Beide worden ondertussen steeds meer gesteund door de leden van de Veiligheidsraad die elk, in meer of mindere mate, het Iraakse rapport bekritiseren. Met de recente declaratie duwde de Veiligheidsraad Irak echter met de rug tegen de muur: elk nieuw element dat er op kan wijzen dat het regime in Bagdad niet het volledige verhaal vertelt, elk bewijs van het tegendeel, kan voor de Verenigde Staten een casus belli zijn. De vraag is alleen hoe Irak kan bewijzen dat zijn verklaringen volledig zijn.
En daarmee zijn in dit rechtbankdrama opnieuw de aanklagers, de VS en Groot-Brittannië, aan zet. President Bush komt steeds meer onder druk te staan om een smoking gun aan te duiden. In een gemediatiseerde samenleving, waar de kracht van het beeld vaak de waarde van het argument bepaalt, zijn tastbare beelden onontbeerlijk voor de bewijsvoering.
En net daar schiet de regering Bush nog steeds tekort. Ondanks het indrukwekkende inlichtingenapparaat kan – of wil? – Washington nog steeds geen tastbare bewijzen op tafel leggen. Bovendien zijn de bewijzen waarmee premier Blair kwam aandraven – een in september gepubliceerd rapport over Irak’s vermeende massavernietigingswapens en recentelijk nog een beschrijving van Saddam’s schendingen van de mensenrechten – hoogstens circumstantial evidence en niet van die aard om een onmiddellijke aanval op Irak te rechtvaardigen.
Hans Blix bond in een toelichting voor de Veiligheidsraad op 19 december de kat meteen de bel aan.
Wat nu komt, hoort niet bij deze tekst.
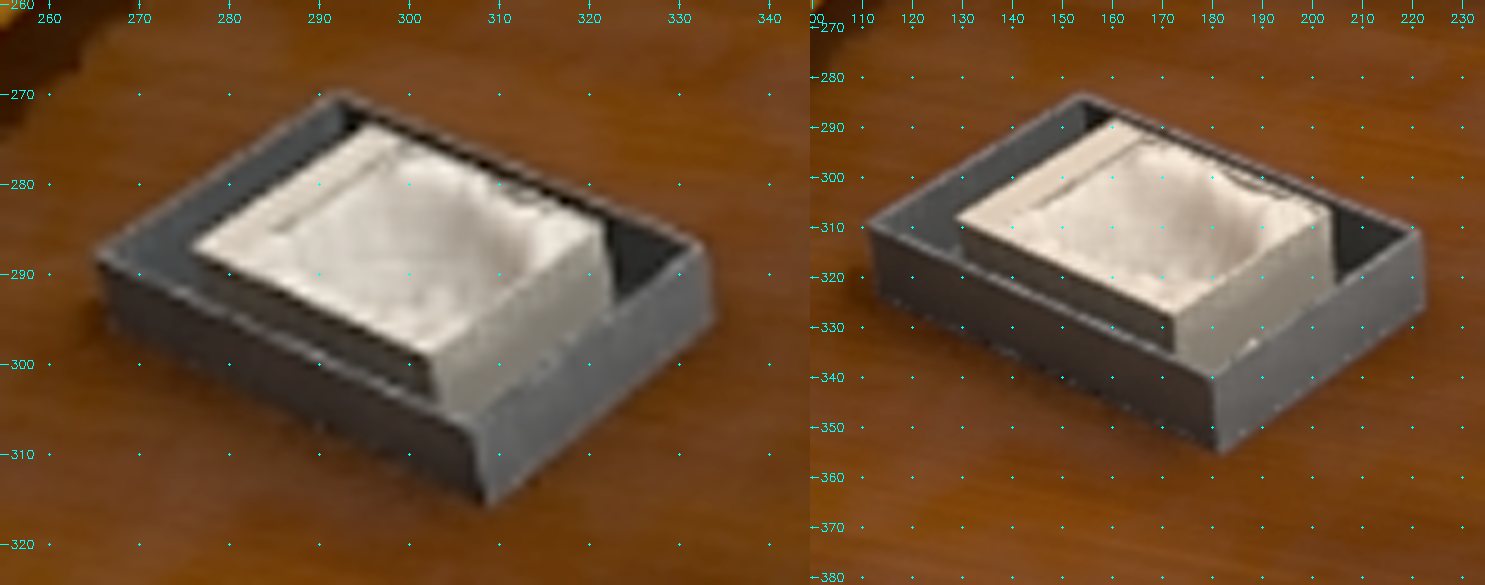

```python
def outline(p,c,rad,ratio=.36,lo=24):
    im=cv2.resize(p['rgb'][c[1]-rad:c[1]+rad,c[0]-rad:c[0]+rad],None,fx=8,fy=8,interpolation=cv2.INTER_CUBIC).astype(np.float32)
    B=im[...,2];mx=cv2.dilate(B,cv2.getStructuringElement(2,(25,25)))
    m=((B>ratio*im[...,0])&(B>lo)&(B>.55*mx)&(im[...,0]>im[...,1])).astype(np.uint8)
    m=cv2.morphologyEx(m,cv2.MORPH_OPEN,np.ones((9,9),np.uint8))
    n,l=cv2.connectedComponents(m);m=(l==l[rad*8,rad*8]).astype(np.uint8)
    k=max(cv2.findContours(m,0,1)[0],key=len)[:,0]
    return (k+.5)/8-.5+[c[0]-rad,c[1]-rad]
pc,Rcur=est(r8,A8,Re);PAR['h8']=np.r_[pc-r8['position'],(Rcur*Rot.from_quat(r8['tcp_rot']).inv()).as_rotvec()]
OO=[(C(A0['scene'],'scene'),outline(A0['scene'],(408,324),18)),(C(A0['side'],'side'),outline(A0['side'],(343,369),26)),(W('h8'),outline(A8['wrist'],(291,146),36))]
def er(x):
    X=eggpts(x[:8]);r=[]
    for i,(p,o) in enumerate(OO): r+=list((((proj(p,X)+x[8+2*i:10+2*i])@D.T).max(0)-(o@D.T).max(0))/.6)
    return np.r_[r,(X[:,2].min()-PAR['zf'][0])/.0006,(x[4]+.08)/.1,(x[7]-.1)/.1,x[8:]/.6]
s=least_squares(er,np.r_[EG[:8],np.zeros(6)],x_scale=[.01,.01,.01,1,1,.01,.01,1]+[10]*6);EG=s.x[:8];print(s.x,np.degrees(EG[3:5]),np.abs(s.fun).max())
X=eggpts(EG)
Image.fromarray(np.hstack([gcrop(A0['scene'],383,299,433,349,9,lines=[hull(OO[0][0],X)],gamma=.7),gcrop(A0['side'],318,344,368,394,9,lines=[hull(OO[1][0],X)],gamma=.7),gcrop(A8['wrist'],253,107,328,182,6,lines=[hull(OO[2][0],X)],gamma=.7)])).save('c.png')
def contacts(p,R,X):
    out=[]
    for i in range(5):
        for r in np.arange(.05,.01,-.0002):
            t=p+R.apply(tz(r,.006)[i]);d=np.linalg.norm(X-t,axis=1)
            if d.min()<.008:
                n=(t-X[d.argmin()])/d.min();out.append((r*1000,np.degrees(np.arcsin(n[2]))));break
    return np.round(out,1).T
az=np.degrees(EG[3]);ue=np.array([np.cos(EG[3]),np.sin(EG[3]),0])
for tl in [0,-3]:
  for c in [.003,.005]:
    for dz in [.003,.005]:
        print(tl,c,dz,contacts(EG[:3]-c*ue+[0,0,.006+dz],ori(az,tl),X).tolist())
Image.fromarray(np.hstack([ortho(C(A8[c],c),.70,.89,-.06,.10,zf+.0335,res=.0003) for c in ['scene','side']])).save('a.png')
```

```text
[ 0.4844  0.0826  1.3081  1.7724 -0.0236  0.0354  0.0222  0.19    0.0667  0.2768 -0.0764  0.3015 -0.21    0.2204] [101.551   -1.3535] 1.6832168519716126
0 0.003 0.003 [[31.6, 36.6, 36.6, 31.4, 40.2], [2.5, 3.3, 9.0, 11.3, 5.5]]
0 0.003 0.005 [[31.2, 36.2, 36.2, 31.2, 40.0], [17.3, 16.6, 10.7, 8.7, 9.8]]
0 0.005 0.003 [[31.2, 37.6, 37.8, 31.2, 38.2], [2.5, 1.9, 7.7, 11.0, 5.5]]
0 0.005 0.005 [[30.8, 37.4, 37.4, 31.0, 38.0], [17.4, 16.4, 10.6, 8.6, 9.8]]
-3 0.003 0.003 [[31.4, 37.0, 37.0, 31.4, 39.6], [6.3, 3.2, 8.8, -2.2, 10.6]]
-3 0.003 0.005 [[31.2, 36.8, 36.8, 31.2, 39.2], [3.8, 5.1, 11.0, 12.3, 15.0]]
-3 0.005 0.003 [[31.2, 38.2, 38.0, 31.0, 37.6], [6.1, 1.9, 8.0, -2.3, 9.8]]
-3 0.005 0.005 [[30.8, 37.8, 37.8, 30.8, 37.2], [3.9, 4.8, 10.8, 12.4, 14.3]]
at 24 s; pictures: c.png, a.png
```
De Verenigde Staten en de Britten moeten maar eens met concrete elementen op tafel komen. Alleen zo kunnen de inspecteurs gericht gaan zoeken naar wapens voor massavernietiging of onderdelen ervan, aldus Blix. Terecht, zij het dat zijn verzoek meteen twee niet geringe problemen oplevert.
Ten eerste is de vorige inspectiecommissie, UNSCOM, mede gestruikeld over Iraakse beschuldigingen van spionage. De toenmalige leider van het team, de Australische diplomaat Richard Butler, kreeg volgens Baghdad zijn bevelen rechtstreeks van Washington in plaats van het VN-hoofdwartier in New York. Het gebruik van informatie verkregen van geheime diensten zou opnieuw roet in het eten kunnen gooien.
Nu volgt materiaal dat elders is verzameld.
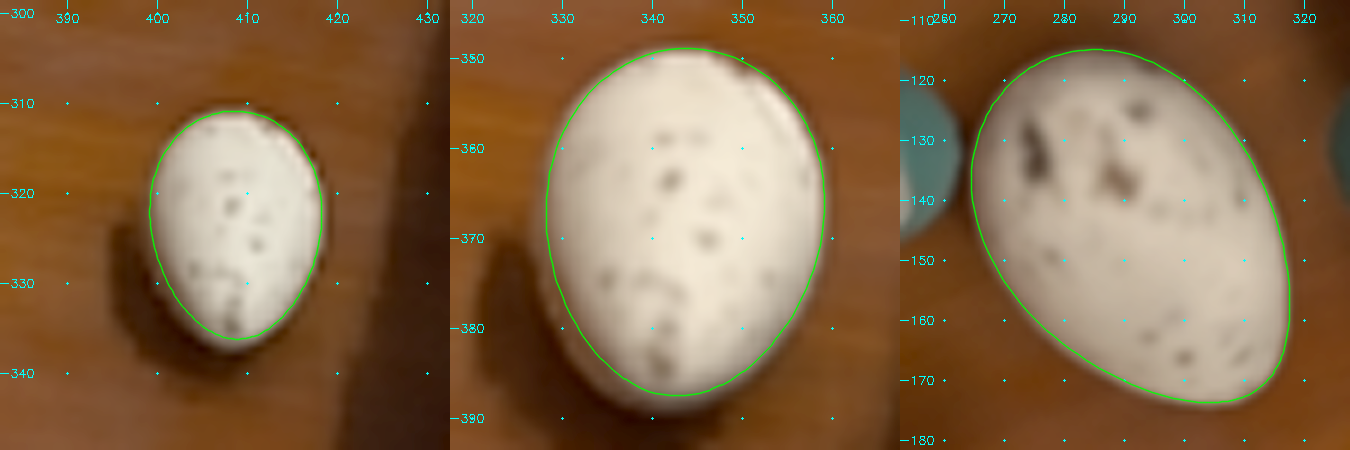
Ten tweede, en wellicht veel belangrijker, is dat Blix met zijn vraag impliciet de eigen tekortkomingen in de verf zet. UNMOVIC en het Iraq Action team van het IAEA beschikken niet over dezelfde informatievergaringscapaciteiten als de nationale inlichtingendiensten. Zo moeten de inspecteurs bijvoorbeeld beroep doen op het commerciële circuit om satellietfoto’s van de verdachte sites in Iraq te verkrijgen. Dat is uiteraard gevonden vreten voor onder anderen de Verenigde Staten, waar de VN vaak als een verspilzuchtige en ineffectieve praatbarak afgeschilderd wordt. In zijn exposé op 12 september voor de Algemene Vergadering van de VN alludeerde president Bush reeds op de relevantie en legitimiteit van de organisatie: de VN moet vooral krachtdadiger gaan optreden, anders zal de VS verplicht worden om het heft in eigen handen te nemen.
Op dat ogenblik deed de regering Bush een diplomatieke meesterzet om zichzelf uit de hoek der verdrukking te halen. Het zadelde de onwilligen voor militaire actie – in casu de andere leden van de Veiligheidsraad – op om te handelen in naam van het voortbestaan van de Verenigde Naties, en hun privileges daarin. Zij moesten een overweging maken over wat belangrijker is: een hardere houding tegenover Irak, met eventueel militaire actie op korte termijn, of het geloof in de VN herstellen.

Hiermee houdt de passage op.